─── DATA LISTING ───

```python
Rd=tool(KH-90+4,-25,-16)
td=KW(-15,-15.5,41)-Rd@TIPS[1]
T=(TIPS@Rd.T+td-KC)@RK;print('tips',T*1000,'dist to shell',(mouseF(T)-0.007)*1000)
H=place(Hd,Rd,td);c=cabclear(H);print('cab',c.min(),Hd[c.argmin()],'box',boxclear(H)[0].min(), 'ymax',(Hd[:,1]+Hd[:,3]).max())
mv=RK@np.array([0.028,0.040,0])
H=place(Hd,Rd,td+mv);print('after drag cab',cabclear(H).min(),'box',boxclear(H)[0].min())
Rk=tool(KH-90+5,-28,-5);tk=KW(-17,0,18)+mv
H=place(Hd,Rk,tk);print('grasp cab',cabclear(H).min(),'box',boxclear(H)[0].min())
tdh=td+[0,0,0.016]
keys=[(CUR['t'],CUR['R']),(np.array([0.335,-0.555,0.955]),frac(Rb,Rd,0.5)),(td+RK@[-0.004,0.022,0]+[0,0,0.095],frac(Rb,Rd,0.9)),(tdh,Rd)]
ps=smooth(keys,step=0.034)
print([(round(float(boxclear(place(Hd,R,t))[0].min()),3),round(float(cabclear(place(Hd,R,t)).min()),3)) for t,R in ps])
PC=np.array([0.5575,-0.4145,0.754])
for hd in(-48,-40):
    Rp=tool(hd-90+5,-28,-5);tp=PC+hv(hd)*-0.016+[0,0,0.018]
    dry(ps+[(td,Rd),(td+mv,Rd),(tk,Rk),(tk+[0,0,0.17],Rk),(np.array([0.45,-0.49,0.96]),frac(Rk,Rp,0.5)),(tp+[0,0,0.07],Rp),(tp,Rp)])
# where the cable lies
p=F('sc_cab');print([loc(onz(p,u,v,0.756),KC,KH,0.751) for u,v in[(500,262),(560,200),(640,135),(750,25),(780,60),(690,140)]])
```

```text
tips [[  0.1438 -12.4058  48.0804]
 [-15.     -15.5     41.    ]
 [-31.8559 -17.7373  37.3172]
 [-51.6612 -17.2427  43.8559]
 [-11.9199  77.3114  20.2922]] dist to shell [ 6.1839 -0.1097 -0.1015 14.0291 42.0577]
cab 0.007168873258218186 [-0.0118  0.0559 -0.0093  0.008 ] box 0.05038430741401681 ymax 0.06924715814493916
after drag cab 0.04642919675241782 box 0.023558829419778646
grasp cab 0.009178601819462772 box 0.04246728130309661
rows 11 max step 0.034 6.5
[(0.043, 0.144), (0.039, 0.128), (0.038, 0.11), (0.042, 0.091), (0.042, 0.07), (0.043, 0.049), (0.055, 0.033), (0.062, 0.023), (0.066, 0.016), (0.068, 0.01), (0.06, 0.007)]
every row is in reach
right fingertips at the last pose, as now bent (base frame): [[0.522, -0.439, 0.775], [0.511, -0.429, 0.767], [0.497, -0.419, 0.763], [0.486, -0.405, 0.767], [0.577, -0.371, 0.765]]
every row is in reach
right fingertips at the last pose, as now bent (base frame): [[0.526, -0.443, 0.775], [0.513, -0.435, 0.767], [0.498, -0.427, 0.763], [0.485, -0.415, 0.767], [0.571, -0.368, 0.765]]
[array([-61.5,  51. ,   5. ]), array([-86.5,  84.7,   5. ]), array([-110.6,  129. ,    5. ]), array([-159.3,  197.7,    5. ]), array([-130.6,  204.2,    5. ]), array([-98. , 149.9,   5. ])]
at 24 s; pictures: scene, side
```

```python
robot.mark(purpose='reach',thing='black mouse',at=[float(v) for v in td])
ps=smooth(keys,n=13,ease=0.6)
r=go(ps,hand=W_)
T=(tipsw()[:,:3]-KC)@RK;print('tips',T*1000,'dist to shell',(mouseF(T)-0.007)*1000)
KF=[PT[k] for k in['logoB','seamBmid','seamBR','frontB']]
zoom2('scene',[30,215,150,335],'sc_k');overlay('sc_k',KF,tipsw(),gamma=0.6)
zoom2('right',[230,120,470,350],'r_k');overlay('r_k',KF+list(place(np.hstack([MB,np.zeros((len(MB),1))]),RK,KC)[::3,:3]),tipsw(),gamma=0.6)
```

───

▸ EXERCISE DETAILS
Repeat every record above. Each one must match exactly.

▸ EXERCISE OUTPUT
```python
Rd=tool(KH-90+4,-25,-16)
td=KW(-15,-15.5,41)-Rd@TIPS[1]
T=(TIPS@Rd.T+td-KC)@RK;print('tips',T*1000,'dist to shell',(mouseF(T)-0.007)*1000)
H=place(Hd,Rd,td);c=cabclear(H);print('cab',c.min(),Hd[c.argmin()],'box',boxclear(H)[0].min(), 'ymax',(Hd[:,1]+Hd[:,3]).max())
mv=RK@np.array([0.028,0.040,0])
H=place(Hd,Rd,td+mv);print('after drag cab',cabclear(H).min(),'box',boxclear(H)[0].min())
Rk=tool(KH-90+5,-28,-5);tk=KW(-17,0,18)+mv
H=place(Hd,Rk,tk);print('grasp cab',cabclear(H).min(),'box',boxclear(H)[0].min())
tdh=td+[0,0,0.016]
keys=[(CUR['t'],CUR['R']),(np.array([0.335,-0.555,0.955]),frac(Rb,Rd,0.5)),(td+RK@[-0.004,0.022,0]+[0,0,0.095],frac(Rb,Rd,0.9)),(tdh,Rd)]
ps=smooth(keys,step=0.034)
print([(round(float(boxclear(place(Hd,R,t))[0].min()),3),round(float(cabclear(place(Hd,R,t)).min()),3)) for t,R in ps])
PC=np.array([0.5575,-0.4145,0.754])
for hd in(-48,-40):
    Rp=tool(hd-90+5,-28,-5);tp=PC+hv(hd)*-0.016+[0,0,0.018]
    dry(ps+[(td,Rd),(td+mv,Rd),(tk,Rk),(tk+[0,0,0.17],Rk),(np.array([0.45,-0.49,0.96]),frac(Rk,Rp,0.5)),(tp+[0,0,0.07],Rp),(tp,Rp)])
# where the cable lies
p=F('sc_cab');print([loc(onz(p,u,v,0.756),KC,KH,0.751) for u,v in[(500,262),(560,200),(640,135),(750,25),(780,60),(690,140)]])
```

```text
tips [[  0.1438 -12.4058  48.0804]
 [-15.     -15.5     41.    ]
 [-31.8559 -17.7373  37.3172]
 [-51.6612 -17.2427  43.8559]
 [-11.9199  77.3114  20.2922]] dist to shell [ 6.1839 -0.1097 -0.1015 14.0291 42.0577]
cab 0.007168873258218186 [-0.0118  0.0559 -0.0093  0.008 ] box 0.05038430741401681 ymax 0.06924715814493916
after drag cab 0.04642919675241782 box 0.023558829419778646
grasp cab 0.009178601819462772 box 0.04246728130309661
rows 11 max step 0.034 6.5
[(0.043, 0.144), (0.039, 0.128), (0.038, 0.11), (0.042, 0.091), (0.042, 0.07), (0.043, 0.049), (0.055, 0.033), (0.062, 0.023), (0.066, 0.016), (0.068, 0.01), (0.06, 0.007)]
every row is in reach
right fingertips at the last pose, as now bent (base frame): [[0.522, -0.439, 0.775], [0.511, -0.429, 0.767], [0.497, -0.419, 0.763], [0.486, -0.405, 0.767], [0.577, -0.371, 0.765]]
every row is in reach
right fingertips at the last pose, as now bent (base frame): [[0.526, -0.443, 0.775], [0.513, -0.435, 0.767], [0.498, -0.427, 0.763], [0.485, -0.415, 0.767], [0.571, -0.368, 0.765]]
[array([-61.5,  51. ,   5. ]), array([-86.5,  84.7,   5. ]), array([-110.6,  129. ,    5. ]), array([-159.3,  197.7,    5. ]), array([-130.6,  204.2,    5. ]), array([-98. , 149.9,   5. ])]
at 24 s; pictures: scene, side
```

```python
robot.mark(purpose='reach',thing='black mouse',at=[float(v) for v in td])
ps=smooth(keys,n=13,ease=0.6)
r=go(ps,hand=W_)
T=(tipsw()[:,:3]-KC)@RK;print('tips',T*1000,'dist to shell',(mouseF(T)-0.007)*1000)
KF=[PT[k] for k in['logoB','seamBmid','seamBR','frontB']]
zoom2('scene',[30,215,150,335],'sc_k');overlay('sc_k',KF,tipsw(),gamma=0.6)
zoom2('right',[230,120,470,350],'r_k');overlay('r_k',KF+list(place(np.hstack([MB,np.zeros((len(MB),1))]),RK,KC)[::3,:3]),tipsw(),gamma=0.6)
```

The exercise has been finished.